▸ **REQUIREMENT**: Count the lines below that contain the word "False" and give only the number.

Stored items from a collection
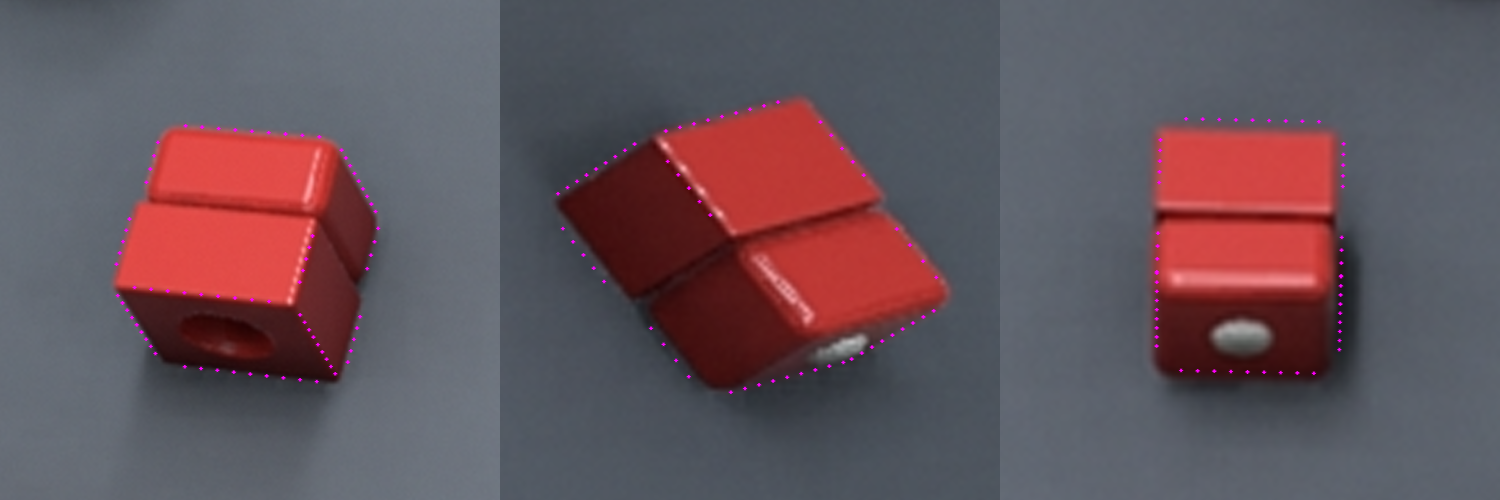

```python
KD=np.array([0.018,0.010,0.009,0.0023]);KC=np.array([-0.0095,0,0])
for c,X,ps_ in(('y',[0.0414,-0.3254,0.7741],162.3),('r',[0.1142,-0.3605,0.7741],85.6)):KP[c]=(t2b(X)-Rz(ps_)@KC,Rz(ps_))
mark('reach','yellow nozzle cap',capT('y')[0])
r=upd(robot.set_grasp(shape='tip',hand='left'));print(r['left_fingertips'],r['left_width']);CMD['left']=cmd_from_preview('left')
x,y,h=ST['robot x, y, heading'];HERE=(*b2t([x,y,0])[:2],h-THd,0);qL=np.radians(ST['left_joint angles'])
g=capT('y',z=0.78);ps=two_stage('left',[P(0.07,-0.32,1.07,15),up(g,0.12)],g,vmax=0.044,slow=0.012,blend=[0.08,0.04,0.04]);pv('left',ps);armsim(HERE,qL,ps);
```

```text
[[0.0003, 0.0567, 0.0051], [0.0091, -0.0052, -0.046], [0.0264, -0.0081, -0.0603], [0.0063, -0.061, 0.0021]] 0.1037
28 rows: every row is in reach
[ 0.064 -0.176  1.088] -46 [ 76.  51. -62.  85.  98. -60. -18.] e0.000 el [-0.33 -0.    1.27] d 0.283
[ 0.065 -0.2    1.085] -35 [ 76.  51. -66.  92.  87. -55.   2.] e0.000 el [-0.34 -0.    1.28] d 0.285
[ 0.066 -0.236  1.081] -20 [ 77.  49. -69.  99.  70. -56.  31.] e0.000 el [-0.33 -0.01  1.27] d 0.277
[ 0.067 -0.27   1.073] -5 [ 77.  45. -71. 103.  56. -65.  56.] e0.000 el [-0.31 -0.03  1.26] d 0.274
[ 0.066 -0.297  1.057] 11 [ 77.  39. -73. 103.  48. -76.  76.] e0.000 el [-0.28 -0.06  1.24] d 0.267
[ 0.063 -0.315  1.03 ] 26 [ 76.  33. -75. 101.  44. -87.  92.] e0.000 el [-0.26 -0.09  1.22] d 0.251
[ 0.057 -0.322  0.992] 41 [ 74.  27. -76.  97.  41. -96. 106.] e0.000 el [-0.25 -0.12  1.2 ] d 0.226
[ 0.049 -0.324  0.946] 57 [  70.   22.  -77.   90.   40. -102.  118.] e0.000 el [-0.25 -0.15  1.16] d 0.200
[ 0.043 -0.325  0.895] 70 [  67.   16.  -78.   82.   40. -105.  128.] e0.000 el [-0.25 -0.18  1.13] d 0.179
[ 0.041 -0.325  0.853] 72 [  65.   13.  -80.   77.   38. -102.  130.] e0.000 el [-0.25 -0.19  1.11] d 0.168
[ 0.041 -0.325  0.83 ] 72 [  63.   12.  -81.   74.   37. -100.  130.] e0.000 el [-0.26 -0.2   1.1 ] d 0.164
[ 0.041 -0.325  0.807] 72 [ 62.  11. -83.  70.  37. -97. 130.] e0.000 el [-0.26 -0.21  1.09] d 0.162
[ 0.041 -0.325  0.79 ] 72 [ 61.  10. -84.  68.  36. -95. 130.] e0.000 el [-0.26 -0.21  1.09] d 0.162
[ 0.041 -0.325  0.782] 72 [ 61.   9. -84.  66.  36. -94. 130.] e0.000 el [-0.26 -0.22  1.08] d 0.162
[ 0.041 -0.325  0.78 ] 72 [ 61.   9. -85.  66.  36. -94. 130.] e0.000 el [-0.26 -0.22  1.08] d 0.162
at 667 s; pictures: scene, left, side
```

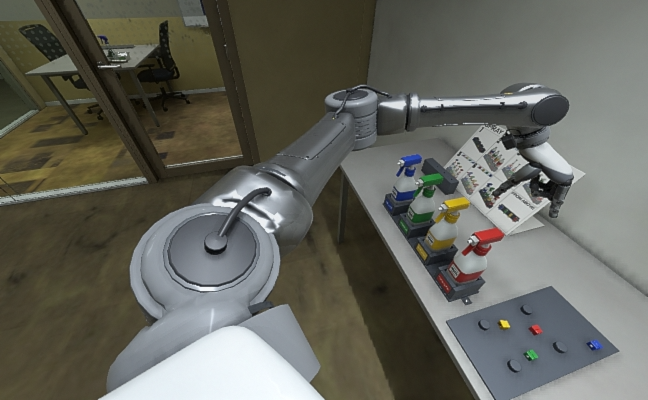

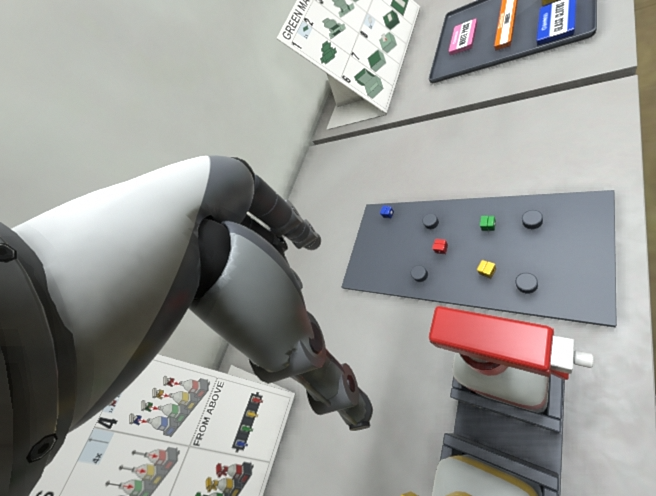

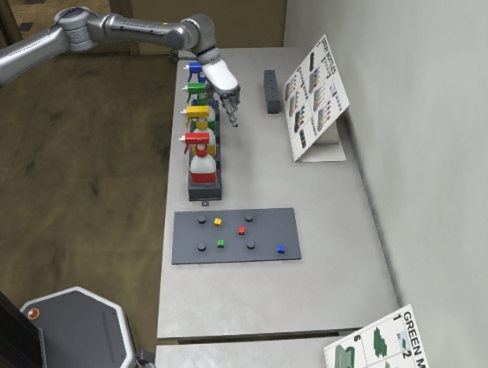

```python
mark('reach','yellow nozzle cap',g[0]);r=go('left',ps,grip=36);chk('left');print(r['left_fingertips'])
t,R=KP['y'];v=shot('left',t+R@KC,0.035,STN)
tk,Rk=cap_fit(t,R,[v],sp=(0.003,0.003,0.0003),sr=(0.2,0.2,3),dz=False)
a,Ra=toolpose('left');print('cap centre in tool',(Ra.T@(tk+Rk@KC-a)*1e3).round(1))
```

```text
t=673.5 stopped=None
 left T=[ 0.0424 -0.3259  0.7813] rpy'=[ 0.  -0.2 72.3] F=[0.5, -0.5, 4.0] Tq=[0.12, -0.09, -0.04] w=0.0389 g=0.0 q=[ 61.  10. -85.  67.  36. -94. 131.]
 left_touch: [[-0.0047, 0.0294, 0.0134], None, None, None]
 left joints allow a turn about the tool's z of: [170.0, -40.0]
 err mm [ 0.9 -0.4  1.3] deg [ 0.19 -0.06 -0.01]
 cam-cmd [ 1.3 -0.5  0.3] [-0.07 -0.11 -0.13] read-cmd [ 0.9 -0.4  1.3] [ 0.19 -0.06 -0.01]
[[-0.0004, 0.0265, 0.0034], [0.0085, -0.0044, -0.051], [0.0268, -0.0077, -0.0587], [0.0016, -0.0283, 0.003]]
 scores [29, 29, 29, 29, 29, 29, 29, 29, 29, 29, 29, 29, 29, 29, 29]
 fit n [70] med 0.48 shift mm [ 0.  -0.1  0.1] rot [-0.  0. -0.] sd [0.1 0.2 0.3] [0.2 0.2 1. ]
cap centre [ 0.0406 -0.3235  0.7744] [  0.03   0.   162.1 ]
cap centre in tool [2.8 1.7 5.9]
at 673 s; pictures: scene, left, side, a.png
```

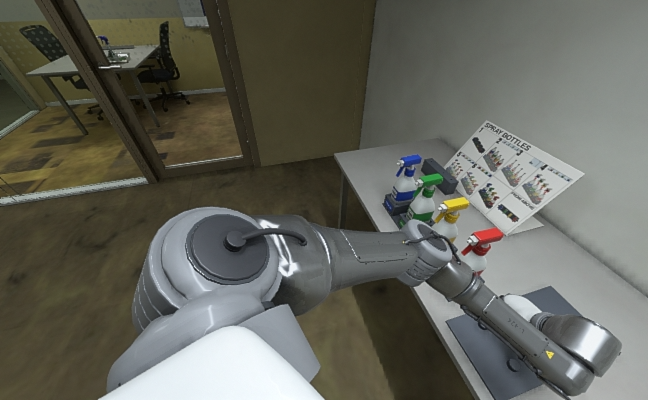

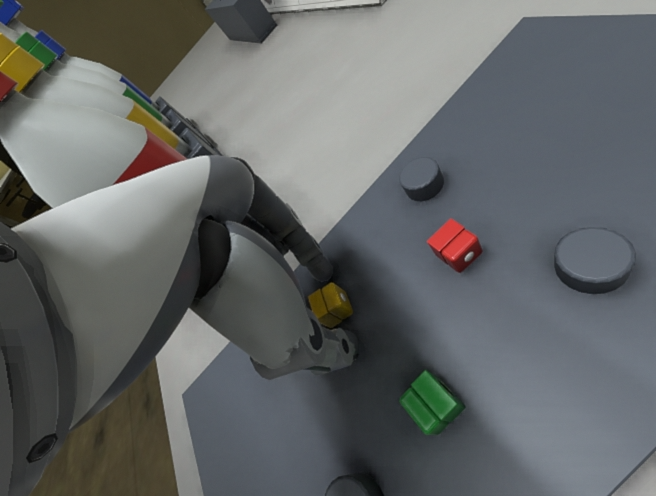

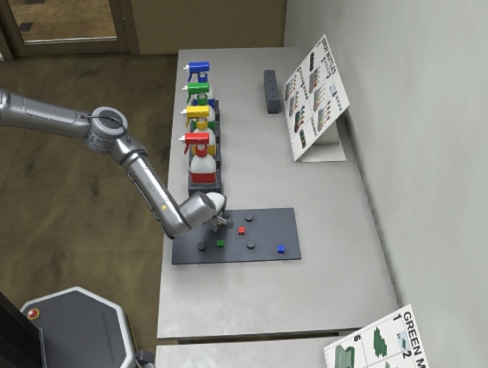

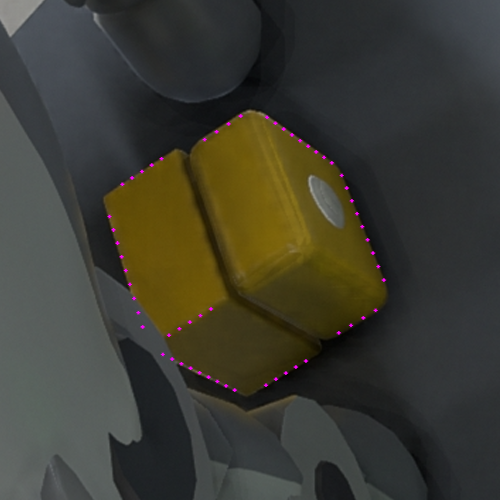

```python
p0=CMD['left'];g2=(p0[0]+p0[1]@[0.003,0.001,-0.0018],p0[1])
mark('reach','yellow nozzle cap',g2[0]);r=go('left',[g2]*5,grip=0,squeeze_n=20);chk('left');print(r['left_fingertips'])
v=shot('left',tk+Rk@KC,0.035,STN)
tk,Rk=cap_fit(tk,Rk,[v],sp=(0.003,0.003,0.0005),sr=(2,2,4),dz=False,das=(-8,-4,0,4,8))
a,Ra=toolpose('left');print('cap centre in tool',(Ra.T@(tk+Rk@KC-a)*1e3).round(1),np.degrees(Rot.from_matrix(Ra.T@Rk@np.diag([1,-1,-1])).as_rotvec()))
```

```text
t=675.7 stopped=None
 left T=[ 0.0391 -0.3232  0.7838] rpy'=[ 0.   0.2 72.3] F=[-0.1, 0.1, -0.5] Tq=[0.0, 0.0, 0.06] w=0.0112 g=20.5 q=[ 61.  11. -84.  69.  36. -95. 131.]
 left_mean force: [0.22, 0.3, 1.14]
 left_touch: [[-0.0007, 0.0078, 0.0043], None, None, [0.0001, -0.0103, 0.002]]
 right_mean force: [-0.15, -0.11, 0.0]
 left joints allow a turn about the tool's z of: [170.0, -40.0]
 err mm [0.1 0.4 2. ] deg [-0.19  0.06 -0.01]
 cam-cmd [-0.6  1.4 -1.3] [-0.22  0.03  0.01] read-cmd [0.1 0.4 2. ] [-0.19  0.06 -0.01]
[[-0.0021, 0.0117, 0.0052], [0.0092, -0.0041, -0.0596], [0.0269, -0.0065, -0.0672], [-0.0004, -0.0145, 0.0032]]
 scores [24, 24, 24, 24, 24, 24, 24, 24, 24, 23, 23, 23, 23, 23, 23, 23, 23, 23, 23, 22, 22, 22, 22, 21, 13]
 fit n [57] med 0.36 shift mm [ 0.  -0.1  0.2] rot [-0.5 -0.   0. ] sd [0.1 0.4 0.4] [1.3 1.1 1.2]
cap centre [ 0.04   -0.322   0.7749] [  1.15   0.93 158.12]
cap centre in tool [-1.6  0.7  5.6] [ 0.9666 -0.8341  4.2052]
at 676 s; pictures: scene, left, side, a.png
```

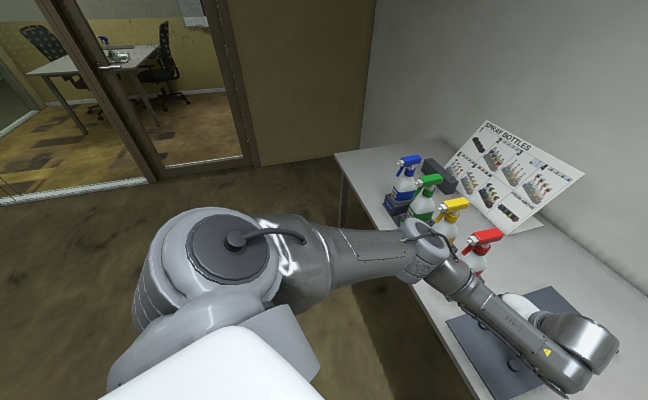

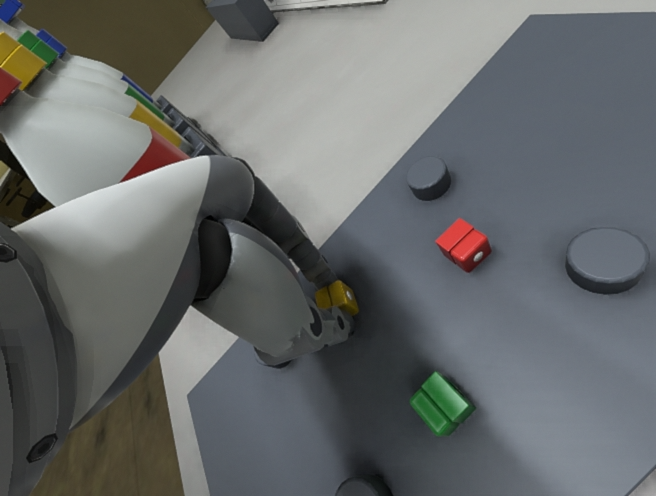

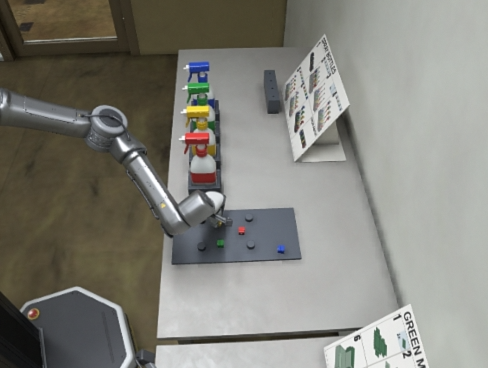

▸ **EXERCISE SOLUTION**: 2